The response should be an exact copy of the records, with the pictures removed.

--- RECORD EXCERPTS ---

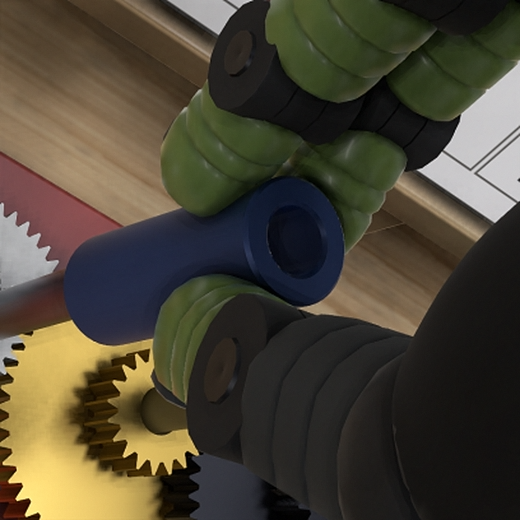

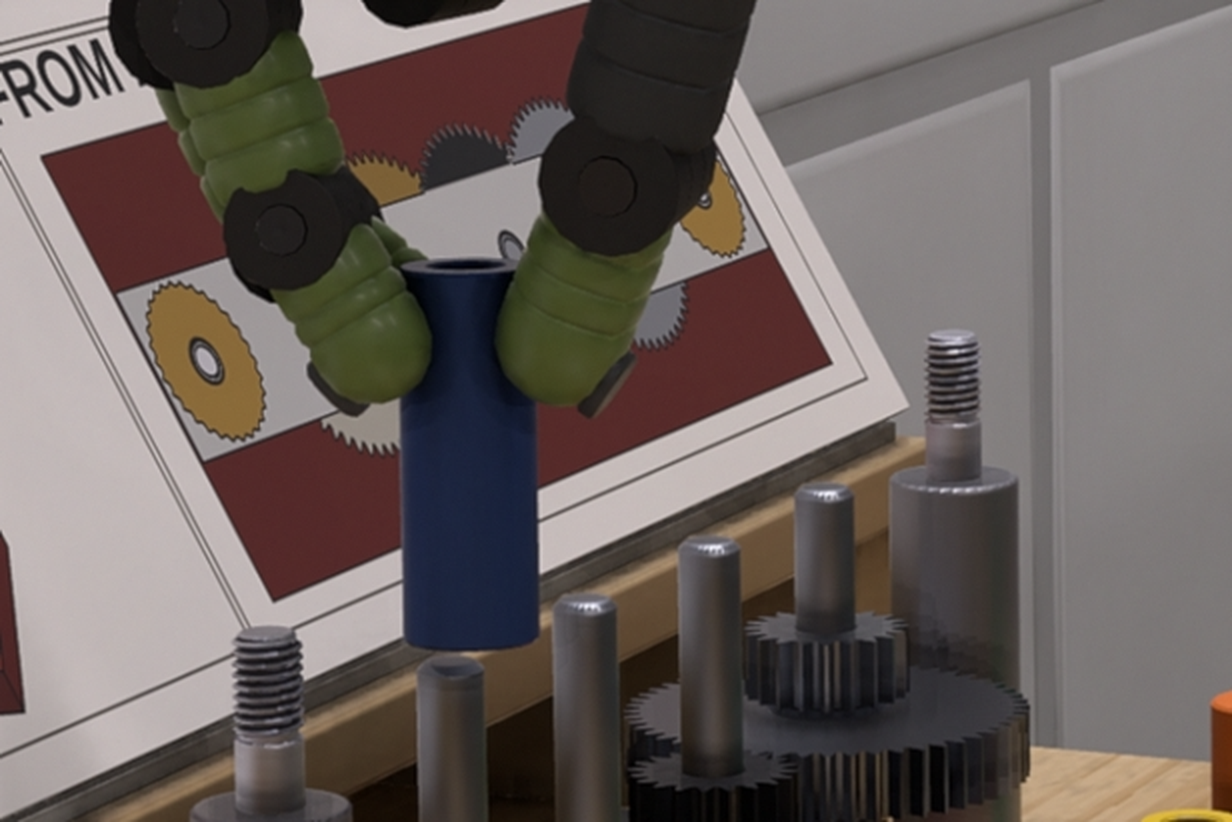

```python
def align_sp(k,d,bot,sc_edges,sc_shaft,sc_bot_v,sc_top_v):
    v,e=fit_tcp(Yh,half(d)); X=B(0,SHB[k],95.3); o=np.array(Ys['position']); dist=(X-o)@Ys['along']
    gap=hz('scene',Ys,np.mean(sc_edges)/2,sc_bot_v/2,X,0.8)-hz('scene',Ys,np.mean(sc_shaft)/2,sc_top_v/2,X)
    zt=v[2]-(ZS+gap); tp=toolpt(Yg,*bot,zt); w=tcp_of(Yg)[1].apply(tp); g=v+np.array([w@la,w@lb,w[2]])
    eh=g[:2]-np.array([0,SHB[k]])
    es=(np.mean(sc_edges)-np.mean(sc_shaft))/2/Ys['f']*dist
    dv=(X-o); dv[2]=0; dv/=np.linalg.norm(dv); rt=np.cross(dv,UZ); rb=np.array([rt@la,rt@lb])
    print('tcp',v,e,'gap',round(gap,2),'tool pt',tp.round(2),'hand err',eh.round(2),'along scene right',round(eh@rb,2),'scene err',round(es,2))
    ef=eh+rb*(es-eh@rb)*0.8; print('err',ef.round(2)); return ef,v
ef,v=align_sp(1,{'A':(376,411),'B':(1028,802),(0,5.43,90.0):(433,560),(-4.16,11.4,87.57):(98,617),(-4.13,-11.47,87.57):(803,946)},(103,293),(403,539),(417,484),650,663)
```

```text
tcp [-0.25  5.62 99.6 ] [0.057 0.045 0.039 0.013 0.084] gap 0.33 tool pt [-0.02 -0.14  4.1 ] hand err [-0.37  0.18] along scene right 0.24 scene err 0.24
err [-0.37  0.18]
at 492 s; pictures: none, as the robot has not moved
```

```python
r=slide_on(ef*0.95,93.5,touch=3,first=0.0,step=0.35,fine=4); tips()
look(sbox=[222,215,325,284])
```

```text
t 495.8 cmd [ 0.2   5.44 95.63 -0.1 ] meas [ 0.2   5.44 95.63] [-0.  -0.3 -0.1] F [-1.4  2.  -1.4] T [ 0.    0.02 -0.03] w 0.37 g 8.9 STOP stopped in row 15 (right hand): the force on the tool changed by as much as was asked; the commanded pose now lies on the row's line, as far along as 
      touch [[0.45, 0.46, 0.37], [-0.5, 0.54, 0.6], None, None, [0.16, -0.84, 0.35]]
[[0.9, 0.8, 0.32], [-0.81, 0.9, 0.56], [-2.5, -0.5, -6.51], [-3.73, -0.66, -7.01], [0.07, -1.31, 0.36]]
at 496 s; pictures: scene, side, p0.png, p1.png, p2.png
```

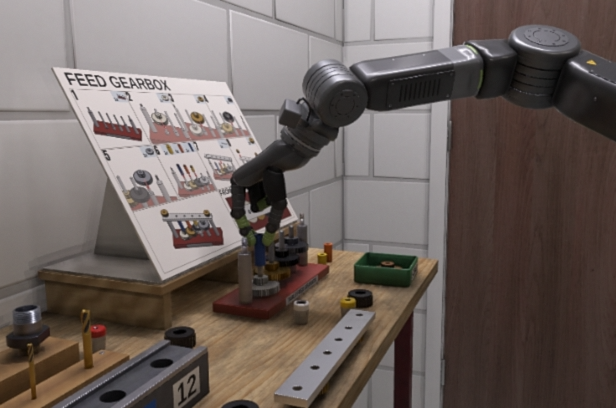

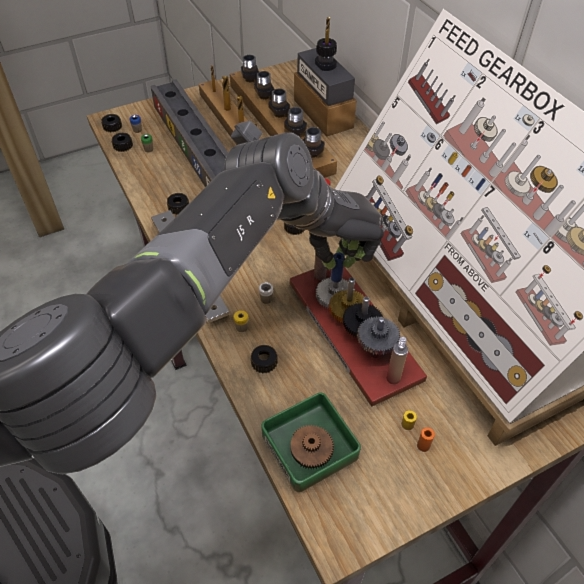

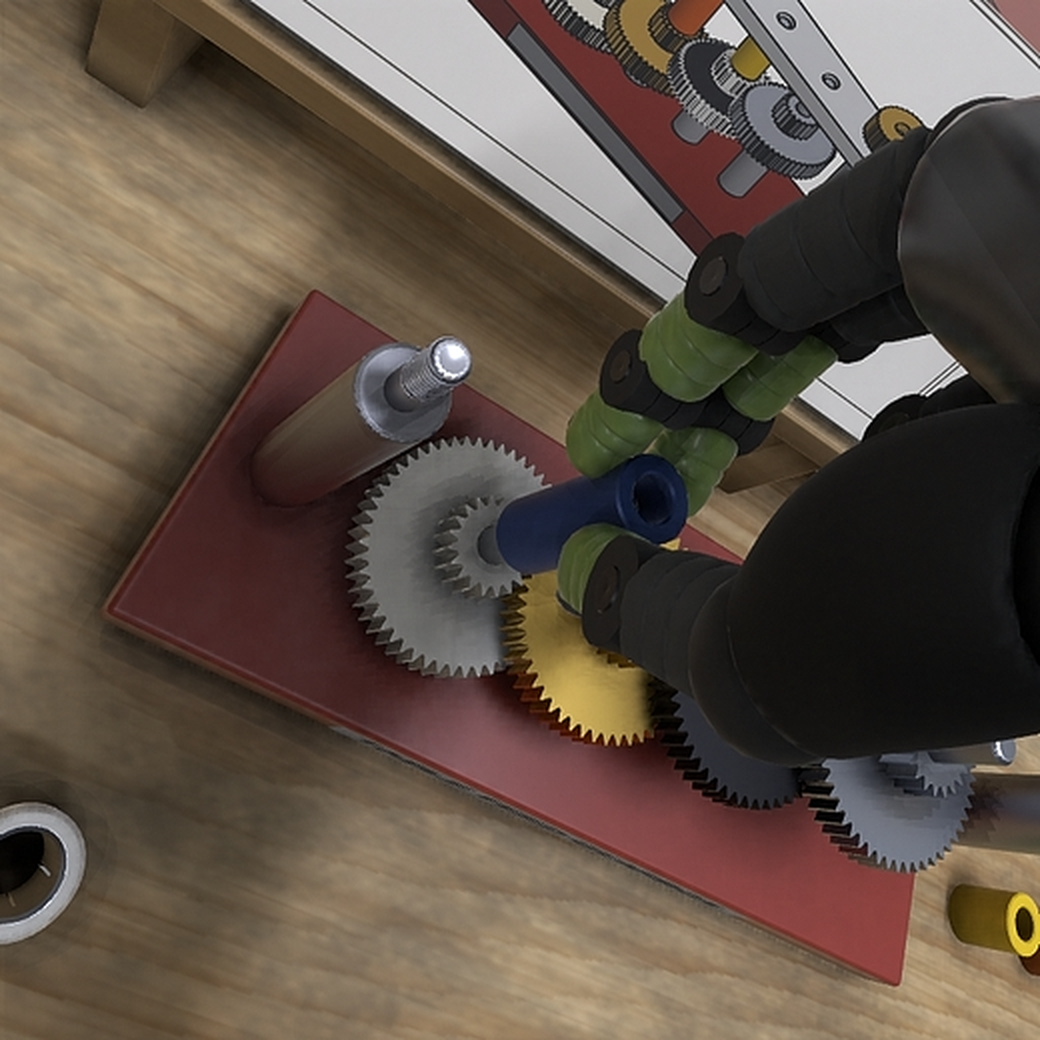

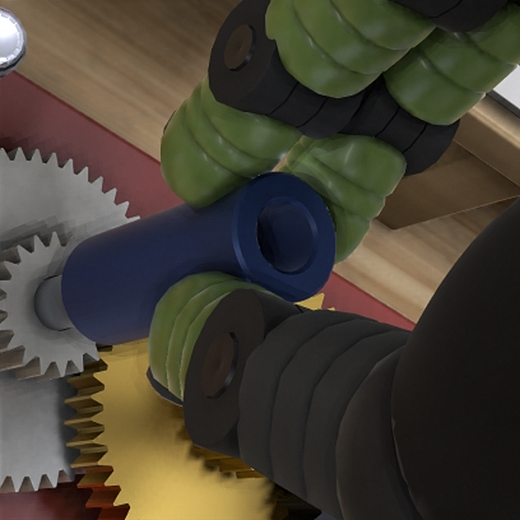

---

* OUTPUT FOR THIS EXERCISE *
```python
def align_sp(k,d,bot,sc_edges,sc_shaft,sc_bot_v,sc_top_v):
    v,e=fit_tcp(Yh,half(d)); X=B(0,SHB[k],95.3); o=np.array(Ys['position']); dist=(X-o)@Ys['along']
    gap=hz('scene',Ys,np.mean(sc_edges)/2,sc_bot_v/2,X,0.8)-hz('scene',Ys,np.mean(sc_shaft)/2,sc_top_v/2,X)
    zt=v[2]-(ZS+gap); tp=toolpt(Yg,*bot,zt); w=tcp_of(Yg)[1].apply(tp); g=v+np.array([w@la,w@lb,w[2]])
    eh=g[:2]-np.array([0,SHB[k]])
    es=(np.mean(sc_edges)-np.mean(sc_shaft))/2/Ys['f']*dist
    dv=(X-o); dv[2]=0; dv/=np.linalg.norm(dv); rt=np.cross(dv,UZ); rb=np.array([rt@la,rt@lb])
    print('tcp',v,e,'gap',round(gap,2),'tool pt',tp.round(2),'hand err',eh.round(2),'along scene right',round(eh@rb,2),'scene err',round(es,2))
    ef=eh+rb*(es-eh@rb)*0.8; print('err',ef.round(2)); return ef,v
ef,v=align_sp(1,{'A':(376,411),'B':(1028,802),(0,5.43,90.0):(433,560),(-4.16,11.4,87.57):(98,617),(-4.13,-11.47,87.57):(803,946)},(103,293),(403,539),(417,484),650,663)
```

```text
tcp [-0.25  5.62 99.6 ] [0.057 0.045 0.039 0.013 0.084] gap 0.33 tool pt [-0.02 -0.14  4.1 ] hand err [-0.37  0.18] along scene right 0.24 scene err 0.24
err [-0.37  0.18]
at 492 s; pictures: none, as the robot has not moved
```

```python
r=slide_on(ef*0.95,93.5,touch=3,first=0.0,step=0.35,fine=4); tips()
look(sbox=[222,215,325,284])
```

```text
t 495.8 cmd [ 0.2   5.44 95.63 -0.1 ] meas [ 0.2   5.44 95.63] [-0.  -0.3 -0.1] F [-1.4  2.  -1.4] T [ 0.    0.02 -0.03] w 0.37 g 8.9 STOP stopped in row 15 (right hand): the force on the tool changed by as much as was asked; the commanded pose now lies on the row's line, as far along as 
      touch [[0.45, 0.46, 0.37], [-0.5, 0.54, 0.6], None, None, [0.16, -0.84, 0.35]]
[[0.9, 0.8, 0.32], [-0.81, 0.9, 0.56], [-2.5, -0.5, -6.51], [-3.73, -0.66, -7.01], [0.07, -1.31, 0.36]]
at 496 s; pictures: scene, side, p0.png, p1.png, p2.png
```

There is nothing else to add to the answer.